A:  There has not been enough Indonesian migration to California to form local communities and villages as Thai, Vietnamese, Japanese and Korean immigaration has done, so there has not been a strong enough demand for the cuisine.  Also the few Indonesian restaurants are forced to cater to Western tastes of their clientele, with a loss in authenticity. By contrast, there has been quite a large concentration of Indonesians in Philadelphia, so you find many small authentic Indonesian restaurants there.

Q:  Because of the elaborate rijtsafels  people here think of Indoesian food as complicated.  

A: In the old days, during the Dutch occupation, the dignitaries had a large staff for household help, so  at their diner parties they served rice with many varieties of dishes – which could include up to fifty to a hundred dishes – regional Indonesian, local Chinese, Dutch and general western. This has created a misconception that rijstafel is Indonesian dish.

Q:  Do home cooks still cook from scratch, or have they moved on to prepared and pre-packaged ingredients?

A: When I was young my grandmother managed the kitchen and all the maids knew how to cook. Today, maids don’t  know how to cook even traditional home cooking or comfort food, so small households tend to use ready made spice mixes and pastes for specialty dishes.  They also tend to order food food to go.

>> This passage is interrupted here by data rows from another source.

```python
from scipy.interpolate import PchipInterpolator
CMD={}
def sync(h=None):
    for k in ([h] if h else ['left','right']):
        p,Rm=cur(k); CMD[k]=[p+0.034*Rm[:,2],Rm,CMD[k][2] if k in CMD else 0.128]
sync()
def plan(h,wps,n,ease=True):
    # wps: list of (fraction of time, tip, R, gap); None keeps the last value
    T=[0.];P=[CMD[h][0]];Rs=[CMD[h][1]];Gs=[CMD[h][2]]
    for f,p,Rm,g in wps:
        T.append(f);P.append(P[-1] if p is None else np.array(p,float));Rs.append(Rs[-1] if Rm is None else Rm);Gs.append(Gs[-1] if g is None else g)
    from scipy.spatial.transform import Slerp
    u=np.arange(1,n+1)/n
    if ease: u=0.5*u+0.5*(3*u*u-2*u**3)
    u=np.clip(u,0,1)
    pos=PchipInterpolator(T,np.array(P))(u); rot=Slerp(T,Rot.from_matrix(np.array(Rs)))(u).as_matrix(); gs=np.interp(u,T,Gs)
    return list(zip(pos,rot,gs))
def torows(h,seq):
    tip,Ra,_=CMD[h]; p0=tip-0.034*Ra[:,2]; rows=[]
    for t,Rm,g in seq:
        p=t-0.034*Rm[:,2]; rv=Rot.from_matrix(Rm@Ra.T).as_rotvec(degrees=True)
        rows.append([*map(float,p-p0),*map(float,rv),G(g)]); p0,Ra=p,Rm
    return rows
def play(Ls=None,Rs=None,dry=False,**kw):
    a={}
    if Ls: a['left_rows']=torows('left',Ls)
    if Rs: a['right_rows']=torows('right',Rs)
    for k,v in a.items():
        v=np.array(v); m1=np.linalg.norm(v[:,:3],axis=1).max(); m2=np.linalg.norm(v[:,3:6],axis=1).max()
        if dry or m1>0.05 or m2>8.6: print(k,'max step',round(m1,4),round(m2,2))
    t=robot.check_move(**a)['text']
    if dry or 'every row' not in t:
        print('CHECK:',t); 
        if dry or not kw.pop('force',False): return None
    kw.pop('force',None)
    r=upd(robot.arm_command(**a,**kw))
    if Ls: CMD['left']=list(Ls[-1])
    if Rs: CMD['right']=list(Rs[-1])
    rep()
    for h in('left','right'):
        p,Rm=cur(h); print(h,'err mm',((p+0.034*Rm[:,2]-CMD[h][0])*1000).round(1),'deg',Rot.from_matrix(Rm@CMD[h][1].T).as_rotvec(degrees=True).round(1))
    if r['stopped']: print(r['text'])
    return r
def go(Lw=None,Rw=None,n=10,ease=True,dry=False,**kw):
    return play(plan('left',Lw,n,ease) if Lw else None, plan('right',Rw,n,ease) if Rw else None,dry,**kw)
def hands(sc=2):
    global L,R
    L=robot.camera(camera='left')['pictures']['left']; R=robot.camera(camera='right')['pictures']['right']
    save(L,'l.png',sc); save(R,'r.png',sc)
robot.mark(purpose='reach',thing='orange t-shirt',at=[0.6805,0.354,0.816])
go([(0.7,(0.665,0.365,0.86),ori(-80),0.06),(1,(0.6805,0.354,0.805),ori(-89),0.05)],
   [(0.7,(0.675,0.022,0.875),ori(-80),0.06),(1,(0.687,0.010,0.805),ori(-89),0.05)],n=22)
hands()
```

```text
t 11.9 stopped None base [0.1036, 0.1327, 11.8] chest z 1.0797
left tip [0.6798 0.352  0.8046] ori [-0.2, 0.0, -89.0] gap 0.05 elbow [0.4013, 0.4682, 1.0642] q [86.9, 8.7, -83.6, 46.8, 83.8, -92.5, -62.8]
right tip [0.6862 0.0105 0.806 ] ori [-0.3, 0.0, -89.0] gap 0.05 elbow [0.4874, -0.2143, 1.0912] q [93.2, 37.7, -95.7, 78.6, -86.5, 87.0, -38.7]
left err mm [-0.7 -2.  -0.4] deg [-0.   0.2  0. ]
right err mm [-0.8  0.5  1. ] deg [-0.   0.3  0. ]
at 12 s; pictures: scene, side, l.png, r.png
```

Q:   Are the regional differences still in tact or are they getting lost?

A: Regional cooking might be lost in big cities,  but within 34 provinces along 17,000 islands that make up the 34 provinces, regional cooking is still well preserved and very diverse.

Q:  We here are so unfamiliar with Indonesian cuisine: can you give us a quick introduction on what makes Indonesian cuisine uniquely Indonesian.

A: There is no such thing as Indonesian cuisine, there’s only regional cooking.  No Indonesian in their lifetime can hope to taste all the regional varieties. Of course, a big city like Jakarta is a melting pot of  regional cooking but there are still so much more that is confined to its local regional roots and not spread out.

Q:  What do you think of the availability of ingredients necessary for Indonesian cooking in LA?  

A: Indonesian cooking ingredients can be purchased at general Oriental grocery stores.

Q:   Can I incorporate Indonesian flavors in my own cooking or is that an impossible goal?  What is the best way to get started?

A: You can use Indonesian spices to fuse with your cooking but you need to understand the regional flavors before you can adapt them.

Q:  Can you give us some tips.

A: Java fried rice spices paste using 50gr or red large chili, 30gr shallot, 20gr garlic finely group and sauté with 3 table spoon oil with medium heat until fragrance season with blacan (fermented shrimp paste)  or or fish sauce for basic fried rice.

Q:  Given that you consider LA as the best city for introducing Indonesian food to the States, have you considered opening an Indonesian restaurant in Los Angeles?

A: I’m an Indonesian food consultant and do culinary diplomacy for Indonesian Tourism Ministry, Foreign Affairs, Trade and Education to promote Flavors of Indonesia internationally and give advice to open Indonesian restaurant;  I’m not a restaurateur.